Il peint à
l’huile et à l’acrylique sous le pseudo Muta. Une première pensée dicte son esquisse puis il fractionne et décontextualise pour proposer une véritable remise en
cause de toute idée vraisemblance et de proportion.
“Il
m’arrive parfois de laisser libre cours à l’expression que j’appelle le chaos du
destin.”
Dans son agencement bouleversé, il trace les lignes, les courbes,
pose les limites, créé son propre ordre. Il fait l’inventaire des errances, des
hasards. Une manière de dompter la fuite et la persistance de l’inconnu qui
s’appuie pourtant sur le réel. Car Rimvydas Pupelis travaille d’après des modèles vivants.
« Les
modèles enrichissent mon travail en formes et en couleurs, ce ne sont jamais
les mêmes. A chaque fois ensevelis d’une lumière différente, ils donnent une
multitude des nuances pour comprendre ce qu’est un homme et une femme. »
La lumière devient matrice de la représentation qui absorbe le
réel dans la fragmentation et l’informe. Dans la composition, l’enfouissement
du réel est en quelque sorte une intériorité de la réalité. Son indice s’en
sépare pour devenir autonome. Quelques éléments de la nature tels que la pomme se
distinguent de façon récurrente. Ils introduisent des signes qui permettent d’établir des
comparaisons entre l’espace de la représentation et la réalité.
Non assujetti à l’imitation fidèle du réel, l’artiste reconstruit en éliminant les détails
et en simplifiant les formes. Les
corps, libres dans le mouvement, sont soumis à des épreuves sensibles. Ils sont
géométrisés, déformés, décomposés et
réassemblés en une composition abstraite. Les lignes dures, anguleuses
et brisées multiplient les points de vue. Les détails juxtaposés ou enchevêtrés
affranchissent la perspective pour donner une importance prépondérante à
l'éclatement des volumes en deux dimensions.
La recherche plastique fait référence au renouvellement de la
représentation, celle d’une expérience contemporaine du visible sur les traces
du cubisme.
« Il
n’y pas de période post-Picasso, l’artiste est si grand ! J'ai remarqué
que peindre sur les traces du cubisme unit la plupart de mes forces
spirituelles et matérielles à la création. Le cubisme permet d'aller au-delà
des dogmes classiques établis. Il permet de se déplacer librement dans l'espace
de représentation, et surtout, de sentir le contact des couleurs. »

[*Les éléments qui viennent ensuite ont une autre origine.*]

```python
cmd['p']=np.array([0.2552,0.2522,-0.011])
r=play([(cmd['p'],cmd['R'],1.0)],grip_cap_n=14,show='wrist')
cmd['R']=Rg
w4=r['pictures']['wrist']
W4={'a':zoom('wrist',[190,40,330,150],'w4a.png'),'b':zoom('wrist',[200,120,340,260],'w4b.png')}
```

Sur la surface, la couleur fait avancer les volumes. Le bleu, le
rouge, le vert, le rose, le violet… engendrent des effets chromatiques d’une
grande vitalité.
« Chaque
couleur incarne un sentiment diffèrent, à travers duquel j’essaye de toucher
l’esprit du regardeur. Devant chaque couleur, nous devons vivre un moment
intense de réalité. »
Ses séries récentes travaillent des espaces unifiés,
plus homogènes avec des figures humaines concentrées sur des fonds unis. Le fragment se concentre autour du
plus intime.
« La
fragmentation me permet d’atteindre la liberté intérieure. Devant chaque
modèle, j’essaye de trouver ce qui se cache derrière la forme visible pour le
refléter sur la toile afin d’établir le lien avec le spectateur. »
Les œuvres de Ruimvydas Pupelis multiplient le potentiel
narratif. C’est une tentative
d’évasion, une ouverture de perspectives, la poésie d’un espace de liberté où
l’équilibre semble pouvoir basculer à tout moment. Cette relation au monde,
jamais figée, nous laisse multivalent devant l’ordre des choses.